Arca AA, Mouloua M, Hancock PA. Ergonomics 2023; ePub(ePub): ePub.

Copyright

(Copyright © 2023, Informa - Taylor and Francis Group)

DOI

10.1080/00140139.2023.2221417

PMID

37267092

Abstract

The present study examined the impact of individual differences, attention, and memory deficits on distracted driving. Drivers with ADHD are more susceptible to distraction which results in more frequent collisions, violations, and license suspensions. Consequently, the present investigation had thirty-six participants complete preliminary questionnaires, memory tasks, workload indices, and four, 4-minute simulated driving scenarios to evaluate such impact.
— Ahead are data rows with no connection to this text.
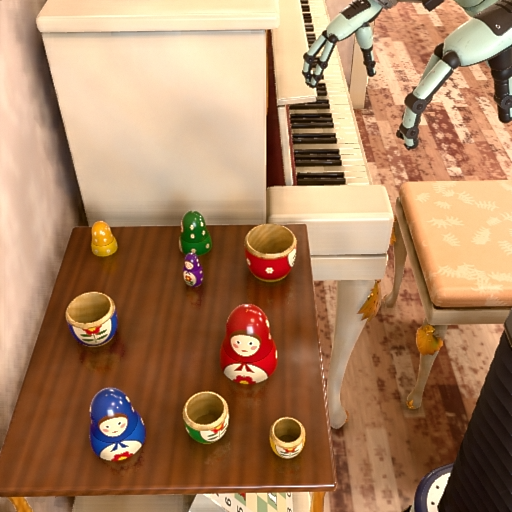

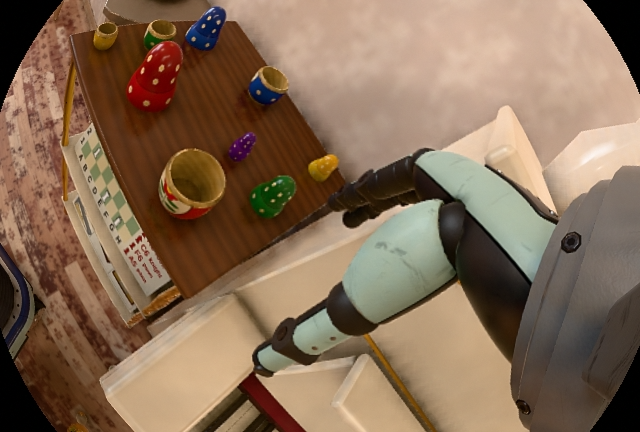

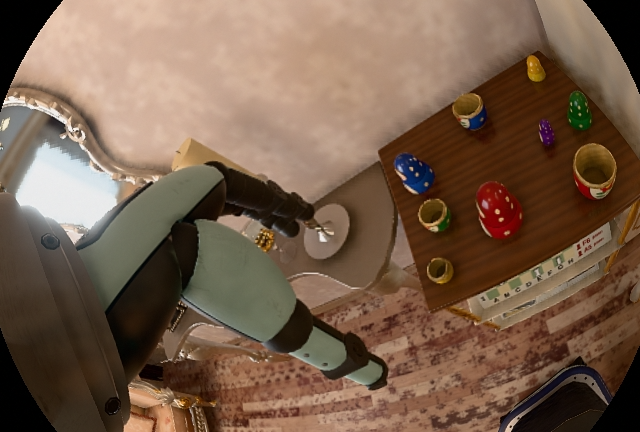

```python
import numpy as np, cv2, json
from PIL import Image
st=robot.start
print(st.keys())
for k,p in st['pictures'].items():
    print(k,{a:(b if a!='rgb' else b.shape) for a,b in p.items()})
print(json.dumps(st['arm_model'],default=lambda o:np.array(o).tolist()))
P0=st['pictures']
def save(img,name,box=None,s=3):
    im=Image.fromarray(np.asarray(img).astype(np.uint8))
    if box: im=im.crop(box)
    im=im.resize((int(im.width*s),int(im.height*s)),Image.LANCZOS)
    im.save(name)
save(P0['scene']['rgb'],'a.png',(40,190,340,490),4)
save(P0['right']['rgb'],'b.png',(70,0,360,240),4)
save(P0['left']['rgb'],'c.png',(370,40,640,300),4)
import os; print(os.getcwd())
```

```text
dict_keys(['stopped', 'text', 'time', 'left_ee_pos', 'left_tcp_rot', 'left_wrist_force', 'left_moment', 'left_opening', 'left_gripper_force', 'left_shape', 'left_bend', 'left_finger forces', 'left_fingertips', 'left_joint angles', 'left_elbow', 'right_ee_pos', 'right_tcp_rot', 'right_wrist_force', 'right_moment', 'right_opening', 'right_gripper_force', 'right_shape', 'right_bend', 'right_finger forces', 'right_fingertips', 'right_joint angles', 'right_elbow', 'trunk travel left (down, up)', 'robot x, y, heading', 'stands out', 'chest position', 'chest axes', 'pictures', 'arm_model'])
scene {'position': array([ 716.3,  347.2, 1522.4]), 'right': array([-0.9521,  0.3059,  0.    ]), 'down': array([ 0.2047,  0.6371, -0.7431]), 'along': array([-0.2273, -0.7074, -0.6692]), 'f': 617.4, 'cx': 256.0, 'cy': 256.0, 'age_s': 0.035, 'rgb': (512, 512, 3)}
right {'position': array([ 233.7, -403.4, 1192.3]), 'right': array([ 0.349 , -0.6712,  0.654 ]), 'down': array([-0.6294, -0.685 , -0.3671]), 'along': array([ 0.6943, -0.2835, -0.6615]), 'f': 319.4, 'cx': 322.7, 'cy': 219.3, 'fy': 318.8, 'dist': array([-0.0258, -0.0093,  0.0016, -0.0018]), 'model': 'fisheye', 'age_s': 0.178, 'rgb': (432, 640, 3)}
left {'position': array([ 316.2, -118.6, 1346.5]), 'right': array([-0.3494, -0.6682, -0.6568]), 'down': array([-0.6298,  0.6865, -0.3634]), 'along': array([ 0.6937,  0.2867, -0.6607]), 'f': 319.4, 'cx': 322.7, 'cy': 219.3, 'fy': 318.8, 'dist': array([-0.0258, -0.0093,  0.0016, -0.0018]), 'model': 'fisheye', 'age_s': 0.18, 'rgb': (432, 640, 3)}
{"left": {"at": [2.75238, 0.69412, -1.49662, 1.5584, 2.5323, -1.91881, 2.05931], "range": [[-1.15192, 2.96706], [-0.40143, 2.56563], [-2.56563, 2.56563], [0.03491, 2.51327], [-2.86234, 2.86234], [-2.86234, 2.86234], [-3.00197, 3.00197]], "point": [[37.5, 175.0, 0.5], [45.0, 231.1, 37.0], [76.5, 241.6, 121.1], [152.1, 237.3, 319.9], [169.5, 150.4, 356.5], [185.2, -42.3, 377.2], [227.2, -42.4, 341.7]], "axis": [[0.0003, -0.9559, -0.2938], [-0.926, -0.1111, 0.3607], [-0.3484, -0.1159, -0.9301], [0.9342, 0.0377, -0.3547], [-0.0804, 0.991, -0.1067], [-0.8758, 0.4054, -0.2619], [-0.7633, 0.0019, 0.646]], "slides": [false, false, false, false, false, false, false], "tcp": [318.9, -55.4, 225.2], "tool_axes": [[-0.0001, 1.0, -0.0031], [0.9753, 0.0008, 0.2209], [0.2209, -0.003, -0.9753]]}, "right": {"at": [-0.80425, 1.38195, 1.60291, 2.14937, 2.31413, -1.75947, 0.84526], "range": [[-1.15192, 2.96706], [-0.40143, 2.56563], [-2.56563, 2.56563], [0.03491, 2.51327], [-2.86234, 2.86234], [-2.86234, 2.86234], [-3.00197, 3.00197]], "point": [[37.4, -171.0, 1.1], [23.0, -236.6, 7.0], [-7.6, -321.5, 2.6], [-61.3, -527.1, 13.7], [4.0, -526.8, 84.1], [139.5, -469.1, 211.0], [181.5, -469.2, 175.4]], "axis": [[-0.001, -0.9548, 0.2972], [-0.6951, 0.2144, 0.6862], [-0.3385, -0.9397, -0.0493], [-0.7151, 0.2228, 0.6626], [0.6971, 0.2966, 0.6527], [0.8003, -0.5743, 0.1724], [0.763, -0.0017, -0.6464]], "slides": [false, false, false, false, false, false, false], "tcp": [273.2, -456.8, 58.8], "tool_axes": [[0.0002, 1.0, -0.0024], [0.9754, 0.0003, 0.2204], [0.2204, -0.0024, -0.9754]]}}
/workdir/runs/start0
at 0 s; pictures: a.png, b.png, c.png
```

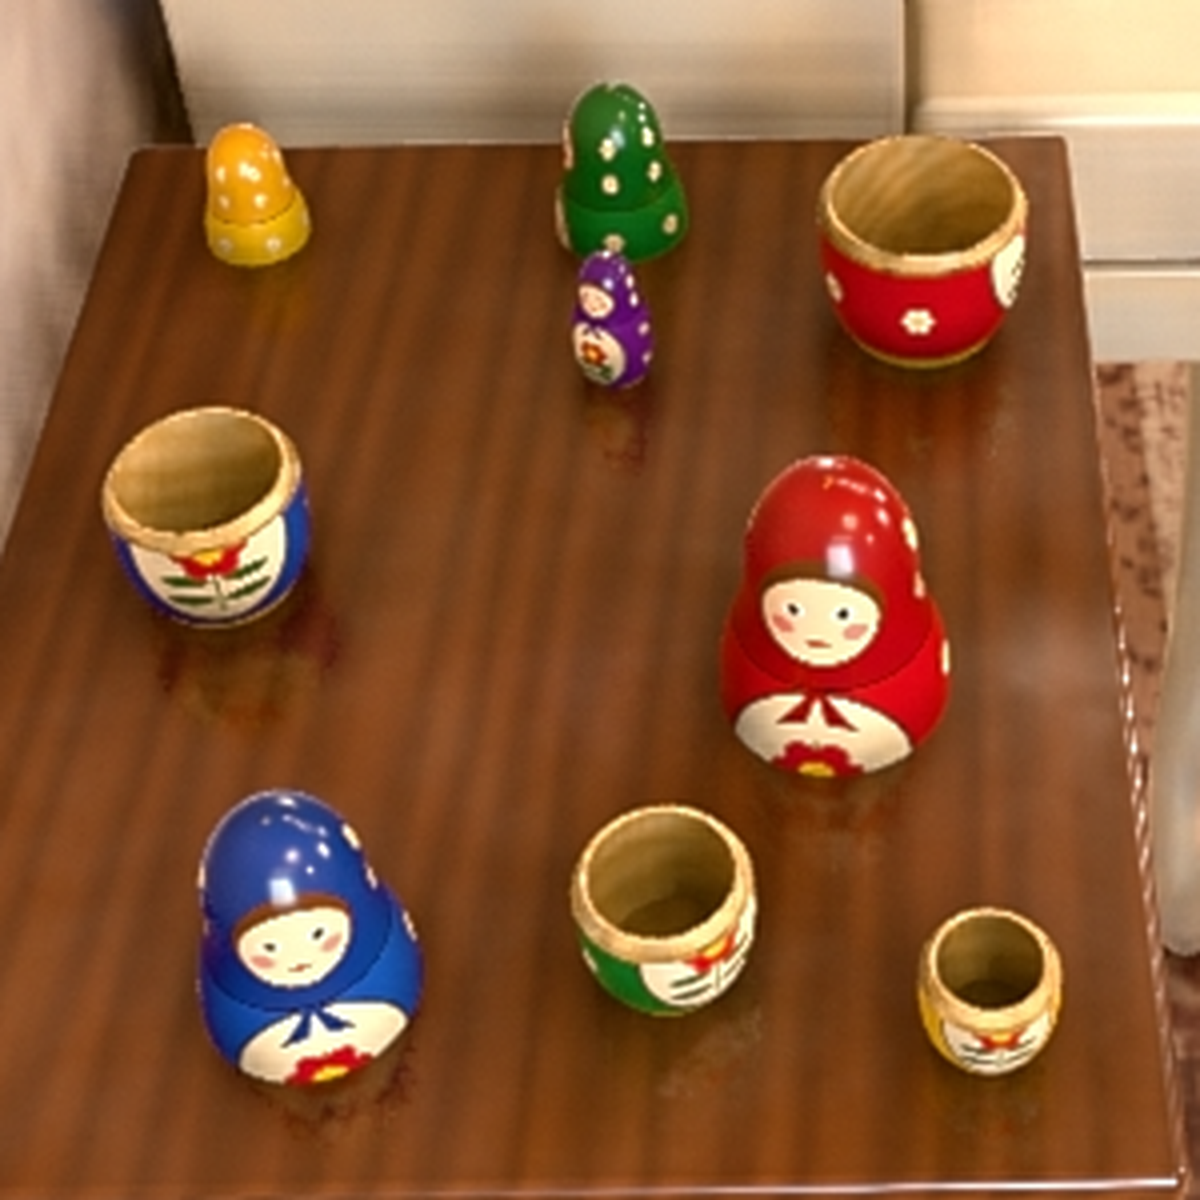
It was hypothesized ADHD diagnosis, type of cellular distraction, and traffic density would each differentially and substantively impact driving performance.

RESULTS indicated traffic density and distraction type significantly affected the objective driving facets measured, as well as subjective and secondary task performance. ADHD diagnosis directly impacted secondary task performance.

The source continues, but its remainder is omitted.